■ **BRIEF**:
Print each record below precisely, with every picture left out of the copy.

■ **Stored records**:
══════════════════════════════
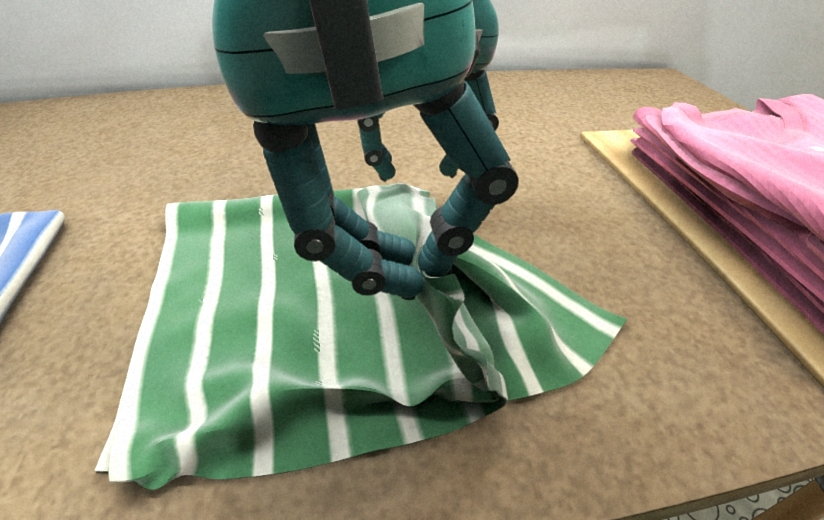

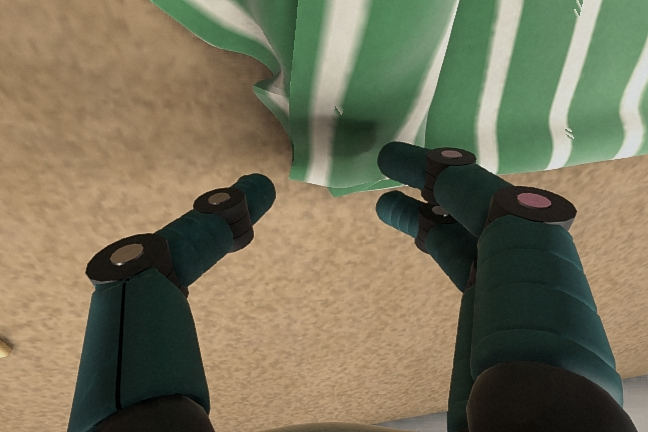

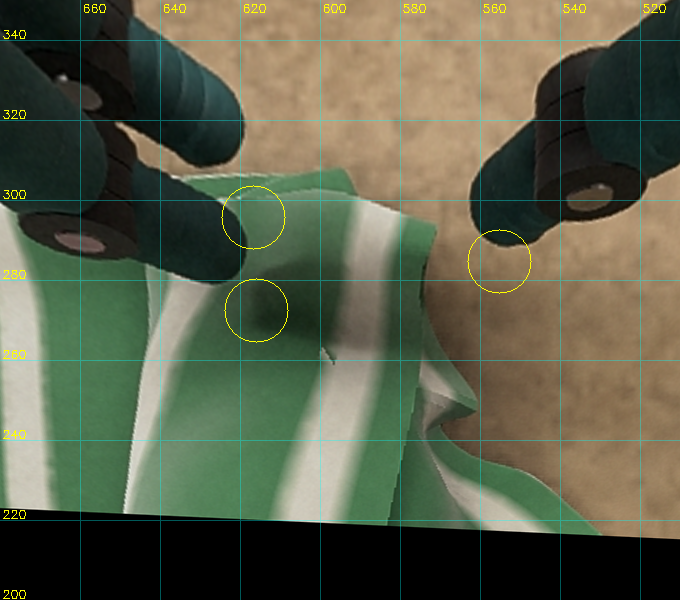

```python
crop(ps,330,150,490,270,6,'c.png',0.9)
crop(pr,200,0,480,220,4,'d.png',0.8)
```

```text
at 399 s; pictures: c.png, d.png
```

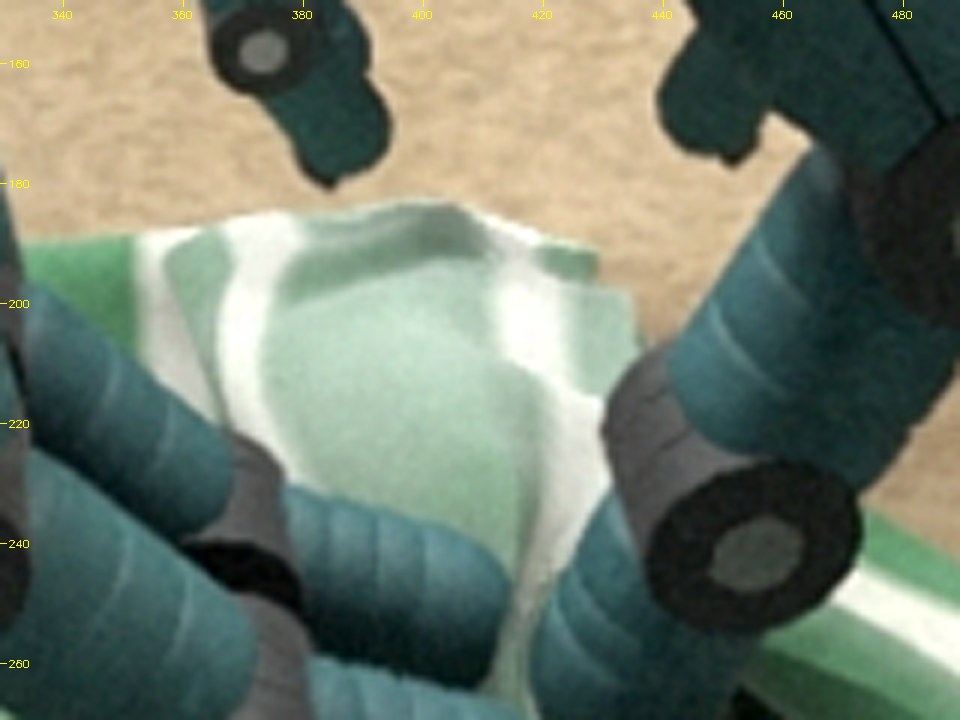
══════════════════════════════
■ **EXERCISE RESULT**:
```python
crop(ps,330,150,490,270,6,'c.png',0.9)
crop(pr,200,0,480,220,4,'d.png',0.8)
```

```text
at 399 s; pictures: c.png, d.png
```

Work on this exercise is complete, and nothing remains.